Immunohistochemical staining of pancreatic islets with horseradish peroxidase (a,d) and Prussian Blue nanoparticles (b,e–g). (c) Data on staining intensity obtained after digital processing of histological images taken with different DAB solutions (BG—background). Commercial DAB solution (a–d) or 100 mM Na-citrate buffer with 1 mg/mL DAB, 1 and 0.1% H₂O₂, pH 3 (e), pH 5 (f), or pH 6 (g) were used for staining.

Figure 8

(a–c) Dot blot assay of IgG against SARS-CoV-2 spike protein (two spots of spike protein) in pooled human sera obtained from seronegative (−) individuals (dilution 1:100) and seropositive (+) individuals (dilution 1:100 and 1:1000).
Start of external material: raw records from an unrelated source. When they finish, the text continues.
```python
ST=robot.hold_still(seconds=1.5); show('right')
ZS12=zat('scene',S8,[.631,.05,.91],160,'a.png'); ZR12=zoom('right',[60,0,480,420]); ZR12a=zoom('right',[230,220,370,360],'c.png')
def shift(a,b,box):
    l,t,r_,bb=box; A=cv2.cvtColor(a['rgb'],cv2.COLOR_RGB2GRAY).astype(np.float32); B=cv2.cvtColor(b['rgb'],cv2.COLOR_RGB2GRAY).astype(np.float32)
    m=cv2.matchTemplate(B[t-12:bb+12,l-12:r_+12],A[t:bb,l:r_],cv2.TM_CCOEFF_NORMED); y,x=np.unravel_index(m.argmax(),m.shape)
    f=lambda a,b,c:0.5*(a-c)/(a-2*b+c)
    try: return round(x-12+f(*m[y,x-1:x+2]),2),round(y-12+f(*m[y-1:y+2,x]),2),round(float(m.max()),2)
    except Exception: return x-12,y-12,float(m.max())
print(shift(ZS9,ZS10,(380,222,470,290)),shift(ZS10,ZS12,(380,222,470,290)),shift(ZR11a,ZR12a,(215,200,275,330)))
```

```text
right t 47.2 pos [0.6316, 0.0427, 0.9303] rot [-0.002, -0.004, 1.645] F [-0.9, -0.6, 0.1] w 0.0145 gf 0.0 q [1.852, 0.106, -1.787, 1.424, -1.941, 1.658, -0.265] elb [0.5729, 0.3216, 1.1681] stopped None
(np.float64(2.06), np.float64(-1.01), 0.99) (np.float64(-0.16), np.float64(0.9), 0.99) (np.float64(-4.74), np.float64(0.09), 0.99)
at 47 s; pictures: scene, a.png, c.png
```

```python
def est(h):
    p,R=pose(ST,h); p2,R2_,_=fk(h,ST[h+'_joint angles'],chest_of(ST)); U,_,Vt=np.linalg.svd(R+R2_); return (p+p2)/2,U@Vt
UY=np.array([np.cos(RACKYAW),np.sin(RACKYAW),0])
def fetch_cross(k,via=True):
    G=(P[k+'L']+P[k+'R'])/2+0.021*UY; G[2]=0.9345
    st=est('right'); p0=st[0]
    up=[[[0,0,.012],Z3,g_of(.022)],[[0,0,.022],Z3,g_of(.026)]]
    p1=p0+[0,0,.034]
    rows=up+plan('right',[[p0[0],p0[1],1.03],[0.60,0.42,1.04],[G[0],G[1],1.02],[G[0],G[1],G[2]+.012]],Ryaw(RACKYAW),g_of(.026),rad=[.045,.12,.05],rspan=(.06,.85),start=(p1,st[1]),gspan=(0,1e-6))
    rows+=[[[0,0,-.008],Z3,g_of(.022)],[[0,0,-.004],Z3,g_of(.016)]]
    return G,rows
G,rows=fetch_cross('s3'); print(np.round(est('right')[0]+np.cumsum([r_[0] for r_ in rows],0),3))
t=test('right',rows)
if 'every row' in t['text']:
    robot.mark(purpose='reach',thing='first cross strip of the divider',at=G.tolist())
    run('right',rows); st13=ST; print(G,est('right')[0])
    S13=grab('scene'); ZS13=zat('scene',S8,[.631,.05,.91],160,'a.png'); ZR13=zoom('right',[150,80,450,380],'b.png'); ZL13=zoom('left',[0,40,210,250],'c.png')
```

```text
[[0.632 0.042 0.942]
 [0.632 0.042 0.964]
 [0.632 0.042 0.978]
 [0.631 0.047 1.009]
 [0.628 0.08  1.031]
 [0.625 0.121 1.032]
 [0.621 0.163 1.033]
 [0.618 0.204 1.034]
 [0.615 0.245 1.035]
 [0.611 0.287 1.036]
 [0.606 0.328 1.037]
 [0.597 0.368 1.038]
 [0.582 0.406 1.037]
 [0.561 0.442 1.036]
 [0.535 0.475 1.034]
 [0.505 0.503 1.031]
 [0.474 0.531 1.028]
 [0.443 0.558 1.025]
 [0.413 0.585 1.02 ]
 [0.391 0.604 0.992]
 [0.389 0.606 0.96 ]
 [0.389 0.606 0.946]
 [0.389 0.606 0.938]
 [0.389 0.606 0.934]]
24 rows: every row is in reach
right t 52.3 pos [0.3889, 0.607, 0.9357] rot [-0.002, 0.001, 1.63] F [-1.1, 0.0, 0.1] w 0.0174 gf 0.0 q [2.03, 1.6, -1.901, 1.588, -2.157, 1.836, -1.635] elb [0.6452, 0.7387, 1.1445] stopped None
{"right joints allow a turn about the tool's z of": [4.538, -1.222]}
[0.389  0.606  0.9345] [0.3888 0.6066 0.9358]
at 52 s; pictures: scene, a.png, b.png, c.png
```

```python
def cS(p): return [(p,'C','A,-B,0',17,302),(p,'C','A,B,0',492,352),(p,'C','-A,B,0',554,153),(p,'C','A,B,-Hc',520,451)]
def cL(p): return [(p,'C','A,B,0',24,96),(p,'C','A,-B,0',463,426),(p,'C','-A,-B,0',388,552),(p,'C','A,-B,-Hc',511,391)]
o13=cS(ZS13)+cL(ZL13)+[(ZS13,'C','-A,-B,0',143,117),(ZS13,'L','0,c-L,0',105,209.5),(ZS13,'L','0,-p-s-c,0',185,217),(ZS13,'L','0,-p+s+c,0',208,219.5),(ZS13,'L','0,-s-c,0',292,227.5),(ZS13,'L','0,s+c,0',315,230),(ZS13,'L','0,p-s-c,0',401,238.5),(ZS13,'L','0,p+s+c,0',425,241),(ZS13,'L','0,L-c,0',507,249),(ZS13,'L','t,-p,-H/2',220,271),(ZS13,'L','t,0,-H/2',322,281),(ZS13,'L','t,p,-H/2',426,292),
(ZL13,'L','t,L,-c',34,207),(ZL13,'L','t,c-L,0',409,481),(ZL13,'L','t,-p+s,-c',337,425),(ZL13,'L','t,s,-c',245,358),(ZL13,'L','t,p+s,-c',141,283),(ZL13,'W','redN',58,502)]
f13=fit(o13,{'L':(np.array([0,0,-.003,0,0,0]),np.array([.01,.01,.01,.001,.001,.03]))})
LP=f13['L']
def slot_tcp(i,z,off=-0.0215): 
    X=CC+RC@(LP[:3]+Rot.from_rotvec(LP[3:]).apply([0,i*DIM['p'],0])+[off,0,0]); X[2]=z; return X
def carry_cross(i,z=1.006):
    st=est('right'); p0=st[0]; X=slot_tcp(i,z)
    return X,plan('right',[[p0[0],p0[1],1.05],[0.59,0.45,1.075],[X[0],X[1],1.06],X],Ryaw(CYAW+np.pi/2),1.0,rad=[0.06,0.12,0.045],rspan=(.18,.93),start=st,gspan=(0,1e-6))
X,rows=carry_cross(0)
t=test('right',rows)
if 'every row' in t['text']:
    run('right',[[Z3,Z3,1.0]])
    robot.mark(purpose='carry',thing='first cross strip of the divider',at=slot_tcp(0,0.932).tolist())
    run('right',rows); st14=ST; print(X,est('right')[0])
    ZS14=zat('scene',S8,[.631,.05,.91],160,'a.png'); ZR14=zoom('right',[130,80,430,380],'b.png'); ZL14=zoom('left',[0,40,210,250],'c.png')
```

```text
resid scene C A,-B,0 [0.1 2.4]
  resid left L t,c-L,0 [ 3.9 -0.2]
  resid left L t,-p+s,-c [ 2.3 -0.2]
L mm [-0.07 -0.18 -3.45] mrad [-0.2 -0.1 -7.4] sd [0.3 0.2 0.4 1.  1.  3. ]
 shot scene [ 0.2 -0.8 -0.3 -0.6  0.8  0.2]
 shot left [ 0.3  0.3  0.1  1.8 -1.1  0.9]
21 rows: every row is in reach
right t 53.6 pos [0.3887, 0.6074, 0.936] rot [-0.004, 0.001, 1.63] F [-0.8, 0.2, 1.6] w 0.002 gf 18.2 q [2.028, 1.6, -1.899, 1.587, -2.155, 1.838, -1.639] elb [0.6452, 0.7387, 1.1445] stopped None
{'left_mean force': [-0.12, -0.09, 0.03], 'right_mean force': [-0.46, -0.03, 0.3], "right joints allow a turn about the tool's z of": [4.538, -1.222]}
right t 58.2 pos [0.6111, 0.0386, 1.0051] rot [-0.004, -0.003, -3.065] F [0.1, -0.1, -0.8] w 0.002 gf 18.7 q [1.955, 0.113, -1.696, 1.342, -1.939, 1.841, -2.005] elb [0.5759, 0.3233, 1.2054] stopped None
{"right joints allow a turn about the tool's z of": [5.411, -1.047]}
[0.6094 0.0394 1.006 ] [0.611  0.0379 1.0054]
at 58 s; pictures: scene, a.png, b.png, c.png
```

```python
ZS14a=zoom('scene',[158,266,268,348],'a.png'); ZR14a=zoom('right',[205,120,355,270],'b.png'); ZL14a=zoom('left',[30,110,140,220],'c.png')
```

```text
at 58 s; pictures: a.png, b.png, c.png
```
Bi-BSA and hIgG were used as positive controls, while BSA served as the negative control (one spot for each). (a) Schemes of the assay are provided for each spot. (b) Test strips. (c) Quantitative analysis of spot intensity. (d) SDS-PAGE of BSA, Bi-BSA, IgG from human serum (hIgG), and mouse monoclonal IgG2a (mIgG). Coomassie Brilliant blue staining. The molecular weight values of protein markers are given. (e) Western blotting of the same samples.